New Zantac Lawsuit Notes Manufacturers Aware of NDMA Danger Decades Ago

A Georgia woman recently filed a new Zantac lawsuit against the drug manufacturers, claiming she suffered from serious injuries after using the acid-reducing medication for years. She filed the case in the U.S. District Court for the Northern District of Georgia.

The U.S. Judicial Panel on Multidistrict Litigation (JPML) recently consolidated all federally filed Zantac lawsuits into one court in the Southern District of Florida for pre-trial proceedings. District Judge Robin L. Rosenberg was assigned to oversee the litigation.

Plaintiff Believes 21 Years of Taking Zantac Caused Her to Develop Cancer

According to the complaint, the plaintiff took Zantac for about 21 years between 1998 and 2019. She took over 500 mg per week. In May 2018, she was diagnosed with colon cancer. She claims that based on the prevailing scientific evidence, her exposure to Zantac caused her cancer.

The plaintiff believes the medication is responsible because Zantac and generic ranitidine were recently found to contain N-nitrosodimethylamine (NDMA), which is a probable human carcinogen. Once used to make rocket fuel, NDMA was discovered to contaminate the environment around manufacturing plants, so its use was discontinued. Today, NDMA is commercially produced only for use as a cancer-causing agent in the laboratory.

The U.S. Food and Drug Administration (FDA) has set an allowable daily limit of NDMA at 96 ng (nanograms) per day. Yet recent tests of samples of Zantac and ranitidine have shown higher levels than that.

Online Pharmacy Finds NDMA in Zantac

Online pharmacy Valisure was the first to discover NDMA in lots of Zantac tested and informed the FDA of its findings in June 2019. The company then submitted a citizen’s petition to the FDA in September 2019, urging the administration to recall all types of ranitidine from the market.

Valisure used results from its own testing and other scientific studies to assert that NDMA was not the result of a manufacturing error or contamination, but rather was produced by Zantac during the normal digestive process. Petition authors David Light (CEO Valisure) and Kaury Kucera (Chief Scientific Officer) wrote in the petition that the ranitidine molecule was unstable, and contained both a nitrite (N) and a dimethylamine (DMA)—known to combine to form NDMA.

The plaintiff argues that Zantac manufacturers were aware early on that the drug could expose users to NDMA. She points to a study published in 1981 in which researchers found that ranitidine, when exposed to gastric fluid in combination with nitrites, showed toxic and mutagenic (cancer-causing) effects.
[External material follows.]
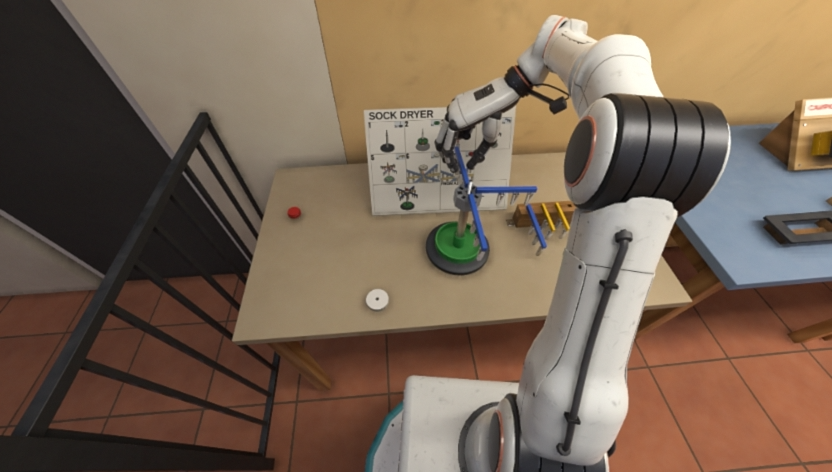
GlaxoSmith Kline (GSK), which was producing Zantac at the time, was fully aware of the issue, as its own group of researchers published an article in The Lancet in 1981 entitled “The Safety of Ranitidine.” In it, the scientists noted they were concerned as to whether or not a mutagenic N-nitroso derivative of ranitidine could be formed in the stomach, but GSK later dismissed the concern as unlikely to occur in humans in the real world.

Following Valisure’s findings and the subsequent FDA warning concerning Zantac and ranitidine, several companies—including current Zantac manufacturer Sanofi—recalled Zantac and ranitidine from the market.